I’m a little bit behind with how newer browsers download its Javascript. I suspect that the method above may not work. I guess it’ll depend on the heuristics the browsers use to make Javascript download not blocking. I heard that Firefox will actually assume that the script does not do anything to the DOM and continues rendering, in which case the above technique may not work. (I’m sure I’m missing something, probably there are some heuristics that FF used that I’m not aware of.)

Well, still, it is an ingenuous way of utilizing eval.

Today I read an interesting article at DDJ on understanding parallel performance. It outlines several truths about multithreaded code. One is that it is not always faster than non-threaded code.

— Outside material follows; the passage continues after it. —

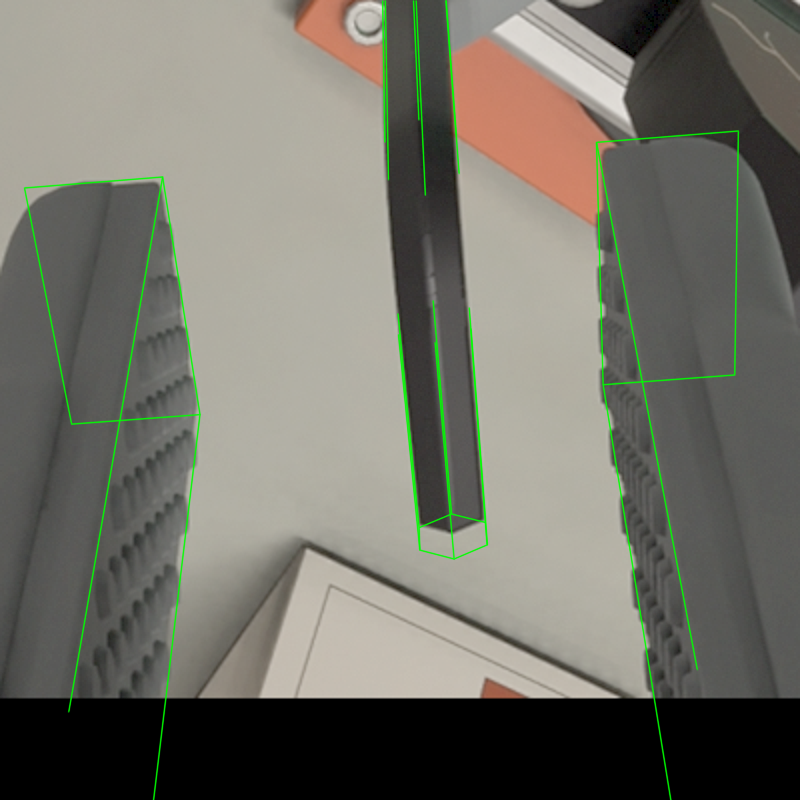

Yes. It’s surprising. Several years back, when I was young(er) and single-core was the only choice of affordable PC (there were those servers with multiprocessors, but those aren’t affordable at all), I was naive to think that if I make my code multithreaded, I will gain some speed. In general that’s probably true, up to a point. Too many threads imply expensive context-switching, especially in a single core (heck, it is still a problem with multi-cores, as long as there are more threads than cores, as the article clearly pointed out). Over the years, I realized several considerations to ponder about when coding multithreaded code.

The first is how CPU-bound are your threads. If your process is highly CPU-bound, it is not worth to have more threads than cores. Remember, there are always other processes running as well, so the optimum number would be the same as the number of cores, or less as number of cores explodes. For CPU-bound processing, it is better to minimize context-switching.

Blocking process is another consideration. Any process that may block for I/O or to obtain a lock should be run on a thread pool. In this case, I would say that having 2-3 times threads compared to the number of cores are optimal for most cases. Note that for highly I/O-bound processes, more threads may be needed to fully squeeze every ounce of performance out of those cores.

Locks. When your threads require access to common resources, reduce the number of threads. Too many threads will cause lock contention everywhere and slows down processing as CPU cycles are used to acquire locks. Either minimize contention, which may not be possible on most cases, or segregate resources appropriately. For example, you may want just 1 thread to write to a common file, with any threads wanting to write to that file queue its task to that 1 thread. It’s not too easy in other cases. Although there are usually way out that minimize the number of lock contention. For example, when writing to an object, try to have different threads writing to different parts of the object, hopefully unrelated part.

In some cases, you can make a single thread perform much better than multiple threads (well, I said single thread, but I’m lying). The idea is to saturate the thread as much as you can with CPU-bound tasks. You may have some other threads (see I lied) that collect resources and writing out data as the single thread completed its tasks. In a web server example, you can have one master thread. When an incoming HTTP connection arrives, another thread will process the request into a task (perhaps a Request object?) and queue it at the master thread as it comes. The master thread may process one request and realized that it needs to read a file and queue that task to another file reader task, while at the same time returning the partially processed request back to the queue and start processing other request. Most bottleneck here will come from the queue implementation, but this is a baby example so I’m going to stop at that. Another bottleneck will be if the number of incoming requests arrive faster than the speed in which the master thread can process the requests, in which case, we arrive at classic example of dropping of requests (a la network routers and switches). In that case, it may be time to consider having 2 master threads.

From the above examples, you can probably tell that this method of self-managing your “threads” (in this case, instead of threads, we have requests) allow for much faster processing as it reduces context-switching.

What about LWPs (light-weight processes)? Indeed… what about LWPs? :) LWPs are fast, I love it.

P.S. Do read the DDJ’s article above. It’s very thoughtful.